Achja, an dem Messgerät kann man nicht erkennen, ob voreilend oder nacheilend. aber ein Röhrenmonitor funktioniert im Prinzip fast wie eine Endstufe, nur dass hier eine wesentlich höhrere Spannung gebraucht wird. Dieser wird aber dennoch wie im Amp auch eine Frequenz aufmoduliert, damit der Elektronenstrahl zur richtigen Zeit die richitge Stärke hat.

Ein Monitor hat sogar daher noch höhere Anforderungen an eine saubere Spannungsversorgung. Denn hier sieht man auch schon sehr leichte Abweichungen.

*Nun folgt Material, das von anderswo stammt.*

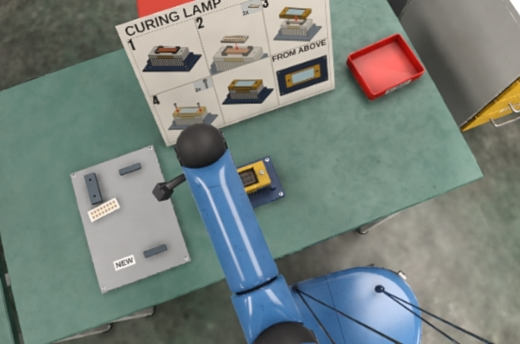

Oder kann es vllt sein, dass bei einem Röhrenmonitor nur viel Energie gebraucht wird, um die Kathoden anzuheizen, und wenn die einmal warm sind, ist der Verbrauch sehr gering, da der Elektronenstrahl ja nicht soviel Leistung braucht?
Cassie
Inventar
#46 erstellt: 24. Okt 2006, 17:15
Moin
Bei ner Röhre hast du nahezu keine Ohmsche last, die ablenkung funktioniert Induktiv oder Elekrostatisch (eher bei Oszis), die Kathoden Heizung dürfte minimal sein, das Netzteil wird auch wenig mit einer Ohmschen last zu tun haben. Allerdings kommt mir der doch Extrem niedrige CosPhi etwas seltsam vor.
Hab aber jetzt kein Röhrengerät da zum schauen.

Cassie
HiFi_Addicted
Inventar
#47 erstellt: 24. Okt 2006, 17:19
Also mein Röhrenmonitor kommt auf ~0,25A Cos Phi hab ich nicht bestimmt. 5W Wirkleistung kommt mir auch sehr niedrig vor. Gibt es nicht iegendeinen Vorschrifft die einen PFC vorschreibt? Ich hab vor Jahren auch nur den Artikel überflogen und weiss nicht mehr wo ich das gelesen habe.

MfG Christoph
Emo
Inventar
#48 erstellt: 24. Okt 2006, 17:29
Also meine 17er Röhre kommt auf ~0,42A, cos phi 0.99. Jedenfalls nach Energiekostenmessgerät
Poison_Nuke
Inventar
#49 erstellt: 24. Okt 2006, 17:32
hm, dann hab ich wohl ne komische Röhre.

Weil komischerweise zeigt mit das Messgerät bei allen anderen Geräten hier im Haushalt sehr schlüssige und passende Werte an.